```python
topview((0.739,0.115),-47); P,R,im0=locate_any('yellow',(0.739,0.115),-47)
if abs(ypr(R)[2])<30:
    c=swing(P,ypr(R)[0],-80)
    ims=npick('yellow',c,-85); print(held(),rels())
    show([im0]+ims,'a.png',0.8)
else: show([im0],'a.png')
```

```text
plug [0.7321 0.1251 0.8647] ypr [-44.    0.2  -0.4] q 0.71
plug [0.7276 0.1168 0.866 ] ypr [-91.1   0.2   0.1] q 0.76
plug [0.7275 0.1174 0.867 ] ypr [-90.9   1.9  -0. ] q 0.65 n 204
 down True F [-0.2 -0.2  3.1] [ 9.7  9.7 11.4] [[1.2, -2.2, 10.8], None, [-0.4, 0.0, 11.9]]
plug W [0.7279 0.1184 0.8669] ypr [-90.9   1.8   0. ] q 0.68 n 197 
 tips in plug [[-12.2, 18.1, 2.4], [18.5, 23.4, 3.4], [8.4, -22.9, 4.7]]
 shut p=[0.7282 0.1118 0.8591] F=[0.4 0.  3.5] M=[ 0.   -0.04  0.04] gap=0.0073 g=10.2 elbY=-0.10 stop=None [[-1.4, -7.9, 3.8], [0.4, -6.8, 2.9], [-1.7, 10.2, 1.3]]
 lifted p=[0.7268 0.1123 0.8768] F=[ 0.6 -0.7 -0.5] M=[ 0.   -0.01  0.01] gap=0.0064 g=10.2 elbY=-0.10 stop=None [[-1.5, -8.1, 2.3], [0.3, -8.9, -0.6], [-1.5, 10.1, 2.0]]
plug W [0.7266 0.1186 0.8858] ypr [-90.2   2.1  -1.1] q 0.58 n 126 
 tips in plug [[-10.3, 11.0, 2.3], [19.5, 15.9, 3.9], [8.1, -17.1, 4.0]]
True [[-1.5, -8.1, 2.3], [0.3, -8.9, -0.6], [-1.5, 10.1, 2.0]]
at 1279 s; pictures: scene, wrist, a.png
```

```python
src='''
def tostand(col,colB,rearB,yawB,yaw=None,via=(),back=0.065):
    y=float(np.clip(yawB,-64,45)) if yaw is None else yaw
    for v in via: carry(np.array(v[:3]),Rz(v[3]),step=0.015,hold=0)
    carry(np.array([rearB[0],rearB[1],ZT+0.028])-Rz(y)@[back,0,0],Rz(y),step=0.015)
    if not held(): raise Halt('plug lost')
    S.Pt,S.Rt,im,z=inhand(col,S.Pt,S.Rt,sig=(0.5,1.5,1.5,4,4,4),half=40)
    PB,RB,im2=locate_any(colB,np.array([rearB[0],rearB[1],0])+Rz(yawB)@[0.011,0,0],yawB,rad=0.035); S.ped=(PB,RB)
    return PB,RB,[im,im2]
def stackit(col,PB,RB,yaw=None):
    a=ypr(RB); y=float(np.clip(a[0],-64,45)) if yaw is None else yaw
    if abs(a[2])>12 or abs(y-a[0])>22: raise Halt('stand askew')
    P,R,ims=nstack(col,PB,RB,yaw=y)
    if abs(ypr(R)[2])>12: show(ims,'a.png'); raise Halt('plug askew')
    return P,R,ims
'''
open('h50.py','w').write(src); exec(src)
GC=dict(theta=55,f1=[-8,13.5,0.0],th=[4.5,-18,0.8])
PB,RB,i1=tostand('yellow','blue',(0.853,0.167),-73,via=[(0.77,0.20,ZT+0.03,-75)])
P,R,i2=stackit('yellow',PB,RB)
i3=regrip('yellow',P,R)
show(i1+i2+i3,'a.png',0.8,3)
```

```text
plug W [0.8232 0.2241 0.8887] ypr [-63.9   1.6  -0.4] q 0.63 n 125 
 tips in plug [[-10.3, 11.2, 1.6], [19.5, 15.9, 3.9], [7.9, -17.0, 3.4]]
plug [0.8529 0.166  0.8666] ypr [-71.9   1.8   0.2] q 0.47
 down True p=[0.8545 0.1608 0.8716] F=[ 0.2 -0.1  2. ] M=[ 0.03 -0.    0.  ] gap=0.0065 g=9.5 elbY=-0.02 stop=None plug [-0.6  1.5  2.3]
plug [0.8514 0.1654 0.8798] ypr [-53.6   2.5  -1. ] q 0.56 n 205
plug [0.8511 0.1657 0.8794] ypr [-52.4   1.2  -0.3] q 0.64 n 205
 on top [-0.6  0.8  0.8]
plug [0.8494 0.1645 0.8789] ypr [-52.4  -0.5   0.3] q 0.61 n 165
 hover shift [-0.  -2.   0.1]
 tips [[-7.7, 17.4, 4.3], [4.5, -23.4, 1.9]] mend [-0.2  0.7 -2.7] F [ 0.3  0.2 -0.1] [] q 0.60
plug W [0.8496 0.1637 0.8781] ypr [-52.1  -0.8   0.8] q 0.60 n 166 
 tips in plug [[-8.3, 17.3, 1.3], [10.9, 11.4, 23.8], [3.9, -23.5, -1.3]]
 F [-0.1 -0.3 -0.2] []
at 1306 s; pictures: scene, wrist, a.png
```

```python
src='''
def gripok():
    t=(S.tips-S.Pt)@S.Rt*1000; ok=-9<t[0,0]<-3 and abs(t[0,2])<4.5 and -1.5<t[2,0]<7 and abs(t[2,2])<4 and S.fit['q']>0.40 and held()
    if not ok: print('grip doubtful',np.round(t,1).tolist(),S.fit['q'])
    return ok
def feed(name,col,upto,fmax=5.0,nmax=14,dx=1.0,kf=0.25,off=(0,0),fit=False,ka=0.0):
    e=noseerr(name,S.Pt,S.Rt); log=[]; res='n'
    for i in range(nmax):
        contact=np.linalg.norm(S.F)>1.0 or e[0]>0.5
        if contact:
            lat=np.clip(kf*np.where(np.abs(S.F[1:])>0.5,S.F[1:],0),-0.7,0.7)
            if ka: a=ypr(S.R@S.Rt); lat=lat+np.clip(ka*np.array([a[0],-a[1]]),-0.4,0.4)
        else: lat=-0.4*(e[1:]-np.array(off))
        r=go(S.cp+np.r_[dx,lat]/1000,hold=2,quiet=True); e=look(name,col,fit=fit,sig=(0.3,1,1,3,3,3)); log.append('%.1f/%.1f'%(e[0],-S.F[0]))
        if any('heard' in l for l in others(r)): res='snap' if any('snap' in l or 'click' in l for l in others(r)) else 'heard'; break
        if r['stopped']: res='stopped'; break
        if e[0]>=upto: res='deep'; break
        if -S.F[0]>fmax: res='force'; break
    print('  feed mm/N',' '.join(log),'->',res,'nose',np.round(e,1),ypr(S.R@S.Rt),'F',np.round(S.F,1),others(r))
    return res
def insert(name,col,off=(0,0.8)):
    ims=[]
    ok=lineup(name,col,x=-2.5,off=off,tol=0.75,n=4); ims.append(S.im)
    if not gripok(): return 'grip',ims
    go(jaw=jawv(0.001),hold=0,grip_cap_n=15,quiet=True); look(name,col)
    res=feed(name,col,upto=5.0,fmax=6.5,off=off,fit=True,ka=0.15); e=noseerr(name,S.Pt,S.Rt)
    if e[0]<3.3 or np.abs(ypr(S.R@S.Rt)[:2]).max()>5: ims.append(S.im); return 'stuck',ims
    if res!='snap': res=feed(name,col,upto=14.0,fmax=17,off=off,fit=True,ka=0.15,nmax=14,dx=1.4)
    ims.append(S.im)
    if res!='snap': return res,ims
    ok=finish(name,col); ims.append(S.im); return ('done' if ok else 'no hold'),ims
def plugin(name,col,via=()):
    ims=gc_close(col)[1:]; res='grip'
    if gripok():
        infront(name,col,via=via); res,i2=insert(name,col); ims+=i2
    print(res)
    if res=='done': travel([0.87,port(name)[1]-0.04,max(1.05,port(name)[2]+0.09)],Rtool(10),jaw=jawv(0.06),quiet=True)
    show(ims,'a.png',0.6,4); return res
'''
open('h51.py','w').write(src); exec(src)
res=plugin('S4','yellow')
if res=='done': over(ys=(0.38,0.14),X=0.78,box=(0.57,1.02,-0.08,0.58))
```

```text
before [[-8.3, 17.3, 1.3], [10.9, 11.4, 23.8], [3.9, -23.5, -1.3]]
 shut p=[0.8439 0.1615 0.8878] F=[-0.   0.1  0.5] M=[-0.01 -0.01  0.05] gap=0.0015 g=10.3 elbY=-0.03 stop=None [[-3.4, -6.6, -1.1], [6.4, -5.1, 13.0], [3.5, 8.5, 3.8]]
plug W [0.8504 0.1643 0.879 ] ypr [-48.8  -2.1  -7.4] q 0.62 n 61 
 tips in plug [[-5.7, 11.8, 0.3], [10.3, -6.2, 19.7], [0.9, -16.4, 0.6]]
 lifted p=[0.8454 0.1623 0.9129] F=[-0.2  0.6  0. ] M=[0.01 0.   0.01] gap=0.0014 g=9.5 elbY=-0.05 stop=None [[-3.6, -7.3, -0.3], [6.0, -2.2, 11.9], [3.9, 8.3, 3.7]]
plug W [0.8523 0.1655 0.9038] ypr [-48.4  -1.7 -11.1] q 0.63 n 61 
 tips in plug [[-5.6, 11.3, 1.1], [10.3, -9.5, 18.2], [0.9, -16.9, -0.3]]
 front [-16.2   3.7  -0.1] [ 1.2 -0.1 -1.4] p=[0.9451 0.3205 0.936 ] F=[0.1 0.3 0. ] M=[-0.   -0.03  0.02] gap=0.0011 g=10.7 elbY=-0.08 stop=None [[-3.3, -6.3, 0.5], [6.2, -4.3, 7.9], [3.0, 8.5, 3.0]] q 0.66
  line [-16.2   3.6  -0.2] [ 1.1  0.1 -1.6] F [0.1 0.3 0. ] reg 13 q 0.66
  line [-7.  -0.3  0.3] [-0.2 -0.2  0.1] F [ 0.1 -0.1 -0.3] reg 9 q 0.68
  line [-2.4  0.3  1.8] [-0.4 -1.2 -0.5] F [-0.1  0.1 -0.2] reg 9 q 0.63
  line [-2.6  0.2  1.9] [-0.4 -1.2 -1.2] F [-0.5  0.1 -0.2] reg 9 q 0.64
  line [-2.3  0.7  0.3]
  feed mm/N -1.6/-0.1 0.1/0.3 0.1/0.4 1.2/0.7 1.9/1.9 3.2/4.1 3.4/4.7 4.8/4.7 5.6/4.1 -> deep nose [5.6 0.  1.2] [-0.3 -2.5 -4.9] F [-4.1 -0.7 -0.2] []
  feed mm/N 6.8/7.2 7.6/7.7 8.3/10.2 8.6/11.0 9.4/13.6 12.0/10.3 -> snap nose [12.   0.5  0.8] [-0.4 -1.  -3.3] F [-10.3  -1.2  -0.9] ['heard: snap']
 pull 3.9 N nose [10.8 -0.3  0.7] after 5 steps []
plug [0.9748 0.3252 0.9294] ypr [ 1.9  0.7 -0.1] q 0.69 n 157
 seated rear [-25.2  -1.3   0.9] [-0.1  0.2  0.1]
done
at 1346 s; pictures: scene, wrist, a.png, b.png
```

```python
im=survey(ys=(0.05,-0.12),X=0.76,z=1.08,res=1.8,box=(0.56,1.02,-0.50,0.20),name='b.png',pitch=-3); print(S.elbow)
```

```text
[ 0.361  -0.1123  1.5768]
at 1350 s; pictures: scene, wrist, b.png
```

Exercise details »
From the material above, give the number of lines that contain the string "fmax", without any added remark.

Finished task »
4